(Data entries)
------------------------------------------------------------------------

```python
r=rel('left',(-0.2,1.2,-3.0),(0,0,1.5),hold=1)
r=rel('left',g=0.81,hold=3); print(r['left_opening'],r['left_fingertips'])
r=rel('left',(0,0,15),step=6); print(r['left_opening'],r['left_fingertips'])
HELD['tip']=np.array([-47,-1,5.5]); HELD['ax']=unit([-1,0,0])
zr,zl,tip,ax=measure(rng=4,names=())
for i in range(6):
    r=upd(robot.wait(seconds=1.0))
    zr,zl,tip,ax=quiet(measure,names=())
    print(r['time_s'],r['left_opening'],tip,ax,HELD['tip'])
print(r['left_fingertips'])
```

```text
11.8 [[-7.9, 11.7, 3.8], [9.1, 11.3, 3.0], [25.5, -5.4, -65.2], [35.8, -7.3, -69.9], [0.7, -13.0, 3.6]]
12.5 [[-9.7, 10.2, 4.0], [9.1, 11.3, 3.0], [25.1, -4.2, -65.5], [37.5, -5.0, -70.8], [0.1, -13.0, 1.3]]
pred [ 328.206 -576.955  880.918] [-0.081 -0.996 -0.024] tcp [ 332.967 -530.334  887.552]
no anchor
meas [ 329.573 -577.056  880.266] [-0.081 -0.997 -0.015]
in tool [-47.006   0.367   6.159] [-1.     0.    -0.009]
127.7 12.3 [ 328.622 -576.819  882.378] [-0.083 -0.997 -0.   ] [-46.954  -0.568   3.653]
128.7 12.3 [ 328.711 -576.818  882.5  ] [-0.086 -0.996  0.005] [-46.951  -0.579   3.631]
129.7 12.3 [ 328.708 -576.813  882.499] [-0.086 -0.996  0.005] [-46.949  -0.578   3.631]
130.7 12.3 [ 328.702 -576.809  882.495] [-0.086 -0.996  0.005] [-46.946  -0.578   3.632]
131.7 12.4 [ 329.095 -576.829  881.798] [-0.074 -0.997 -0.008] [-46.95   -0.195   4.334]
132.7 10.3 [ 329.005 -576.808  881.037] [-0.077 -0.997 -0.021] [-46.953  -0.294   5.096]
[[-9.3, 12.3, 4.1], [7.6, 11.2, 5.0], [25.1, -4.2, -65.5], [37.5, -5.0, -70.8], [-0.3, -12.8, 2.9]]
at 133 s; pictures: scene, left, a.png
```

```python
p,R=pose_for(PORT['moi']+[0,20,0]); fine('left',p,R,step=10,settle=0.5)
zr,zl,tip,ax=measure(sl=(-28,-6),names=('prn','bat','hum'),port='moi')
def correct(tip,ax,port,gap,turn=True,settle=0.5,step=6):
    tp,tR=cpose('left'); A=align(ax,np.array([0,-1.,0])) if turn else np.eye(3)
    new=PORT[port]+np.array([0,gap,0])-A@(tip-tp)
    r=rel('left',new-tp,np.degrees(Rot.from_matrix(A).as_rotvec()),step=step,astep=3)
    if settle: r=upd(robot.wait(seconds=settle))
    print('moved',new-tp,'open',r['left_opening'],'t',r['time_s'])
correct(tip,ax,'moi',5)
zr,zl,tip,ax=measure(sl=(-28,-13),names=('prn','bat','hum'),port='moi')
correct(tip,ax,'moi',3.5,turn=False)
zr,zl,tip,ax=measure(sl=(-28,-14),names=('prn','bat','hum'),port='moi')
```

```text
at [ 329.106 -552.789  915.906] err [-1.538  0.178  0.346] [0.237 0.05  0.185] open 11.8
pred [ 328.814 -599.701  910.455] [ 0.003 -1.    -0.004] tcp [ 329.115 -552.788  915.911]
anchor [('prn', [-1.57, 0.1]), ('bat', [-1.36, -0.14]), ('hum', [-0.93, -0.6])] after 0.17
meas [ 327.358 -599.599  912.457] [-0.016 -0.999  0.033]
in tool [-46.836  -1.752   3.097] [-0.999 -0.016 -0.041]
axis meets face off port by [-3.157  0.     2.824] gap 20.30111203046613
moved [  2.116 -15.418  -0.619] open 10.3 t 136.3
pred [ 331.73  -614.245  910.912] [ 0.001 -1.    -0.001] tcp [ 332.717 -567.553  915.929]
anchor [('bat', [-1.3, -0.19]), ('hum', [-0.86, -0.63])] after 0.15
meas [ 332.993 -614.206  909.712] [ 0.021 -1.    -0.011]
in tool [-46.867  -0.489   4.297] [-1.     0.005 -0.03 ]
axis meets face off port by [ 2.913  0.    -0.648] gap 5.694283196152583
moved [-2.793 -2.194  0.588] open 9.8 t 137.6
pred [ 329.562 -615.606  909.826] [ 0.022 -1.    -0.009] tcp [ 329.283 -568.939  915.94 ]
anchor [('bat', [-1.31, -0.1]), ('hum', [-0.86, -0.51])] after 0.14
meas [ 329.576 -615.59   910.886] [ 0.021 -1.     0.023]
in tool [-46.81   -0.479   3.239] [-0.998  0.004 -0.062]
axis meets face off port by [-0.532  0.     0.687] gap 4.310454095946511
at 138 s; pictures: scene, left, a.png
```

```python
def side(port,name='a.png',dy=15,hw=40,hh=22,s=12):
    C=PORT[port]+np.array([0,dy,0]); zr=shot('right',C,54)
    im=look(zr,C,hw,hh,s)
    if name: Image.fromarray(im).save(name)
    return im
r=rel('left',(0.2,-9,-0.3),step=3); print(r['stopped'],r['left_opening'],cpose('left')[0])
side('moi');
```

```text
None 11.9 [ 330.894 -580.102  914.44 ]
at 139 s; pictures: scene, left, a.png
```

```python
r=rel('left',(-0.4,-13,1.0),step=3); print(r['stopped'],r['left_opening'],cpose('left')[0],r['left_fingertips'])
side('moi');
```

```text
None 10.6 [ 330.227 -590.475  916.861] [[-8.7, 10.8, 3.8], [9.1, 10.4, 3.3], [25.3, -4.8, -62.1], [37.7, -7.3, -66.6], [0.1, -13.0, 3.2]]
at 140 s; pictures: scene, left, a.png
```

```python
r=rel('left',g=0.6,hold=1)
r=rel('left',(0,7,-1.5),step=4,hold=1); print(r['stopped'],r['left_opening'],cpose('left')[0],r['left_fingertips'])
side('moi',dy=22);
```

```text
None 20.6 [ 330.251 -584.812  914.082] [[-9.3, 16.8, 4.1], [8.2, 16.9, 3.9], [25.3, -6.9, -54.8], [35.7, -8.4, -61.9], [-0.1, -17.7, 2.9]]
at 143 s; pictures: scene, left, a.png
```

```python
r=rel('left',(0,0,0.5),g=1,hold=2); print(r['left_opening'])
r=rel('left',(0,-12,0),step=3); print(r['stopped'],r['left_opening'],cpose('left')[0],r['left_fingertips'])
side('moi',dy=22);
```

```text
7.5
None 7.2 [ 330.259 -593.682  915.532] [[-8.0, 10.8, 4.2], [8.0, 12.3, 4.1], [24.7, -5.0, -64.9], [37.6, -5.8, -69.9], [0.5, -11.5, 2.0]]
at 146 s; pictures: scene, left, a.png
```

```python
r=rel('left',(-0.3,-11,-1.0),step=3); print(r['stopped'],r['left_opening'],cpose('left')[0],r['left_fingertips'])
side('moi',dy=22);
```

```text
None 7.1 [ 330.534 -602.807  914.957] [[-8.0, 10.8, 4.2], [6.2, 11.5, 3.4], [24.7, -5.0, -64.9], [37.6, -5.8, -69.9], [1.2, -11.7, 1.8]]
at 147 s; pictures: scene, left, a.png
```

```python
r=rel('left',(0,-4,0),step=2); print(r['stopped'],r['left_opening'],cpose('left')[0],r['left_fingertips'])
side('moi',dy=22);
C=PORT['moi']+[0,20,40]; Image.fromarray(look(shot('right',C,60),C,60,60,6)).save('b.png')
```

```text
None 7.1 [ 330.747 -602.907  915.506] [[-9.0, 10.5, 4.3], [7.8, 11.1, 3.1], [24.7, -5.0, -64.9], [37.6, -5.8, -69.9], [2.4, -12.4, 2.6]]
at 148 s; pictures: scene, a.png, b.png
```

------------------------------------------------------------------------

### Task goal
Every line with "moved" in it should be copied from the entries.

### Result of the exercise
    print('moved',new-tp,'open',r['left_opening'],'t',r['time_s'])
moved [  2.116 -15.418  -0.619] open 10.3 t 136.3
moved [-2.793 -2.194  0.588] open 9.8 t 137.6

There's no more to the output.